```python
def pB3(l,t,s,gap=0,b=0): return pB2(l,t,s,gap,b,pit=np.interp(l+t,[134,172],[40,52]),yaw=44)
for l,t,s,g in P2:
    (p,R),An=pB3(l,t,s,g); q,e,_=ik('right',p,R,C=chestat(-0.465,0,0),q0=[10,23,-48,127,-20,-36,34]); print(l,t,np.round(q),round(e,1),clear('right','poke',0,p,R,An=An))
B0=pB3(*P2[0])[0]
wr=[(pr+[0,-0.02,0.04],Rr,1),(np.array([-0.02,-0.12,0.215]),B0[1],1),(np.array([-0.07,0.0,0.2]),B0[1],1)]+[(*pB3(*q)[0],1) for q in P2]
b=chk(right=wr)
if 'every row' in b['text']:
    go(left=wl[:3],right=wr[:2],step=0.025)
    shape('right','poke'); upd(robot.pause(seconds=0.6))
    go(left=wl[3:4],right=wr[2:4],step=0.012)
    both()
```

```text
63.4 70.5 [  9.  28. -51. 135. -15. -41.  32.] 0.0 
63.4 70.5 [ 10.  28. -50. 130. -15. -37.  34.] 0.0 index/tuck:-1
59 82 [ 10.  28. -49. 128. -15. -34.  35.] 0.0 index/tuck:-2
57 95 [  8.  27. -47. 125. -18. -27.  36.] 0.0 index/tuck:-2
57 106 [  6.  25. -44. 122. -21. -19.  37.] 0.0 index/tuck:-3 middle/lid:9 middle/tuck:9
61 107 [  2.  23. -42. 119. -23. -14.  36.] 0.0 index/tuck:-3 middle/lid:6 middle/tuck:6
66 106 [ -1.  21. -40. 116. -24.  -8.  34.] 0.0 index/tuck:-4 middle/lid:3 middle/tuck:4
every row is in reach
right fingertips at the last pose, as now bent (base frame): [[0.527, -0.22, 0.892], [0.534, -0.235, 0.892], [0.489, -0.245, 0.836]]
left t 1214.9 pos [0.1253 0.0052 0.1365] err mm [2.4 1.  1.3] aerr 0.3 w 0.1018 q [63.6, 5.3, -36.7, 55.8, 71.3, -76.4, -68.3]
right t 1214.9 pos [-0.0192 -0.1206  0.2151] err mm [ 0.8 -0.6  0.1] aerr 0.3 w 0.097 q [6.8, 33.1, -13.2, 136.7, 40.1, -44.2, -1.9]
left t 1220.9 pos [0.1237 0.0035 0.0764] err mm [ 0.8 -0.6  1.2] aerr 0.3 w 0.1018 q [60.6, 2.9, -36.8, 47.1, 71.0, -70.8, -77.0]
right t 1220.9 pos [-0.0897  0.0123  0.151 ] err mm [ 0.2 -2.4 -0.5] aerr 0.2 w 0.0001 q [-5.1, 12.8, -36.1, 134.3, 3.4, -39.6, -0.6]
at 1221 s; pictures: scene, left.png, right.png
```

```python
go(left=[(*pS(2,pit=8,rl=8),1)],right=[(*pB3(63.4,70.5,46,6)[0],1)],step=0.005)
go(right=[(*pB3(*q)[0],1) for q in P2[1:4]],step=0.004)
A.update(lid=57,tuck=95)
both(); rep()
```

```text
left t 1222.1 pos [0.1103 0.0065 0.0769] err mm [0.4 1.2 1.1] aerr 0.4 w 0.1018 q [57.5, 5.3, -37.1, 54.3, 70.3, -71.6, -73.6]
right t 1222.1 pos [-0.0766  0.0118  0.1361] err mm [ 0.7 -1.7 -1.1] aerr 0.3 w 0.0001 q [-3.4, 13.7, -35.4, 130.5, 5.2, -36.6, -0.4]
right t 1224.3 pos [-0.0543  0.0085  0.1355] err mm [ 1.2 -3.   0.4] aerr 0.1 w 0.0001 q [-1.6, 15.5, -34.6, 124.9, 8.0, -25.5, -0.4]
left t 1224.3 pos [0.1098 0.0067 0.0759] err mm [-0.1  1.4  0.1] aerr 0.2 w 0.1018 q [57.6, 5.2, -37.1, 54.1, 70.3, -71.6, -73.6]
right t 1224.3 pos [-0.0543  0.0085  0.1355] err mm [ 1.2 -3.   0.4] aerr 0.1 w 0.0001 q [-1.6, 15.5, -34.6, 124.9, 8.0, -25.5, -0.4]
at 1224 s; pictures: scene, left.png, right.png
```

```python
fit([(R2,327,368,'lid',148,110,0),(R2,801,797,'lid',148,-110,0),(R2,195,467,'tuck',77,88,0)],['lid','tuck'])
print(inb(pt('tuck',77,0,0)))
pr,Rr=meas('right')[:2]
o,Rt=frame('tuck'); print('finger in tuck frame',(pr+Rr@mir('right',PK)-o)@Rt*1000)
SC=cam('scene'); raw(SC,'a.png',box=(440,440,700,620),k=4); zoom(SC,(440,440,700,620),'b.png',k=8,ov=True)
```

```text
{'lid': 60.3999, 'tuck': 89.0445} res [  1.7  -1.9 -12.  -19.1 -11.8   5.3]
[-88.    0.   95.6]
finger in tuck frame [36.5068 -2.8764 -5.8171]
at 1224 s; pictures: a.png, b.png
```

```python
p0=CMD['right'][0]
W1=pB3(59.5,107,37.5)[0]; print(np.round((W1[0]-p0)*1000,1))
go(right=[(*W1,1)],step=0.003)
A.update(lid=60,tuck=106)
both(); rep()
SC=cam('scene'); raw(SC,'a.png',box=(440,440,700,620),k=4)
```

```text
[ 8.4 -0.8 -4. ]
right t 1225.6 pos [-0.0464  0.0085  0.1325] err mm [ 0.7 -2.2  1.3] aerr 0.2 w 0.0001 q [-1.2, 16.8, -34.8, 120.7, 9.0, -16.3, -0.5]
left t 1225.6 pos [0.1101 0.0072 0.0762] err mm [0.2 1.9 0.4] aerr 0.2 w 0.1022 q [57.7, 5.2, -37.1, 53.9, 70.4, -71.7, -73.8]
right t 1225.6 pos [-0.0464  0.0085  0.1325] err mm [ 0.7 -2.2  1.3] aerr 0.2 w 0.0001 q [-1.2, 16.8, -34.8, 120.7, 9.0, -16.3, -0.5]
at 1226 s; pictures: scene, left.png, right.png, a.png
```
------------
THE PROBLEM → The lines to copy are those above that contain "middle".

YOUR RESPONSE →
57 106 [  6.  25. -44. 122. -21. -19.  37.] 0.0 index/tuck:-3 middle/lid:9 middle/tuck:9
61 107 [  2.  23. -42. 119. -23. -14.  36.] 0.0 index/tuck:-3 middle/lid:6 middle/tuck:6
66 106 [ -1.  21. -40. 116. -24.  -8.  34.] 0.0 index/tuck:-4 middle/lid:3 middle/tuck:4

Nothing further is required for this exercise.